The first part of this research focuses on designing a robust and generalized learning method that can take advantage of the imperfect 10-m resolution product as the training input, and transfer the knowledge into a network that can produce refined 3-m resolution land cover maps. In recent years, deep learning-based approaches for high-resolution land cover mapping have been considered as the state-of-the-art methods [
2,
12]. High-resolution satellite imagery contains more spatial information (e.g., texture, contexture, and shape). A deep learning-based semantic segmentation method can effectively extract the necessary spatial information from the neighborhoods surrounding each pixel. It enables effective end-to-end segmentation, obtaining superior results to traditional machine learning methods and the patch-based Convolutional Neural Network (CNN) classification method [
27]. For example, on the ISPRS Vaihingen benchmark (including six types, i.e., impervious surface, building, low vegetation, tree, car, and background), Audebert et al. [
28] achieved an overall accuracy of 89.8%, which is over 3.9% higher than that with traditional machine learning methods, such as Random Forest (RF) with a fully connected conditional random field (CRF). Liu et al. [
29] proposed a self-cascaded network based on PSPNet [
30] and RefineNet [
31], which further improved the overall accuracy to 91.1% for the ISPRS Vaihingen challenge online test dataset in 2017. The latest national-scale 1-m resolution land cover maps (using aerial imagery from the USDA National Agriculture Imagery Program) of the US in 2019 applied the U-Net Large model and achieved substantially improved results (with an overall accuracy increased by 2%–41% in different test regions) compared with a traditional machine learning method (i.e., RF) [
2]. As a result, we apply a deep learning-based semantic segmentation method for this research.

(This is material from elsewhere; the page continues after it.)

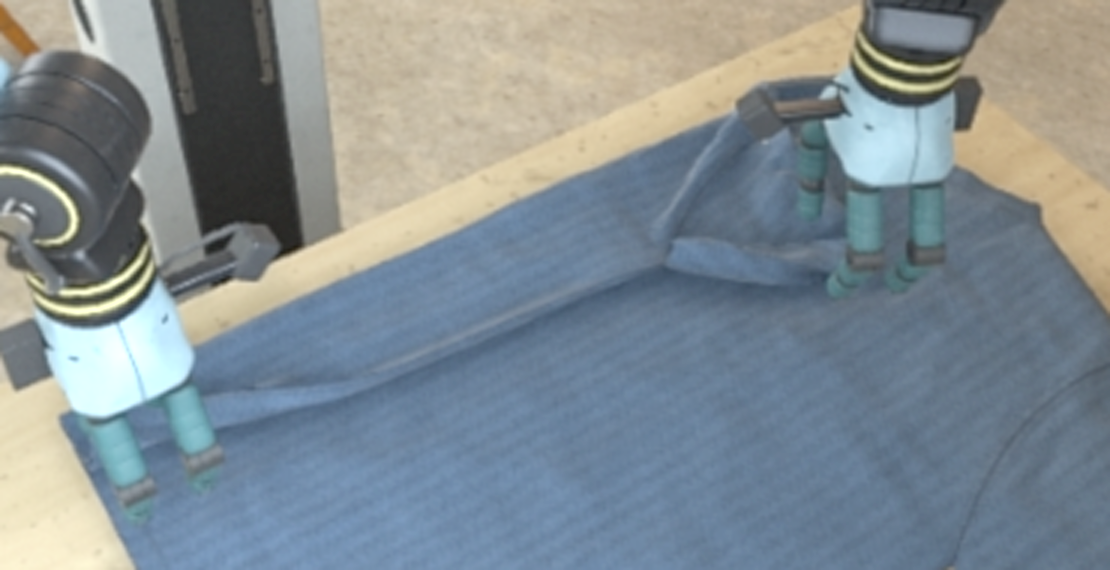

The second part of this research focuses on improving the computational efficiency of the proposed method. Recent studies on model compression and acceleration include Quantization [
32], Fast convolution [
33], Low rank approximation [
34], and Filter pruning [
35]. In this study, we apply filter pruning due to its usability and expansibility. Aiming at producing a continental or even global land cover product, we carefully prune the resulting segmentation model so that we can process an area as big as China within a few days rather than a few months. The basic idea of our pruning method is to remove the redundant or insignificant filters in the network that make little or no contribution to the final output [
29,
36]. For example, He et al. proposed the Soft Filter Pruning (SFP) method, which reduced FLOPs by more than 40.8% on ResNet-110 and even produced a 0.18% accuracy improvement on CIFAR-10 [
37]. Filter Pruning via Geometric Median (FPGM) [
3] was proposed in 2019, and further reduced FLOPS by more than 52% on ResNet-110 and even produced a 2.69% relative accuracy improvement on the same dataset. In our work, we explored the pruning of a rather complex architecture (i.e., high-resolution network [
38]) compared with ResNet, implemented on a more complicated dataset compared to CIFAR-10. We apply FPGM for network compression and acceleration with almost no loss of accuracy. This makes it possible to map large areas.
In summary, we aim to produce a novel 3-m resolution land cover map through efficient learning from imperfect 10-m resolution maps without any human interpretation. We propose a complete workflow and a deep learning-based network for this task, which is beneficial to reduce the research thresholds in this community and serves as an example to similar studies. Furthermore, we exhibit the 3-m resolution land cover mapping results over three cities in China as examples (i.e., Harbin, Taiyuan, and Shanghai) to demonstrate the effectiveness of our proposed approach for 3-m resolution large-area land cover mapping.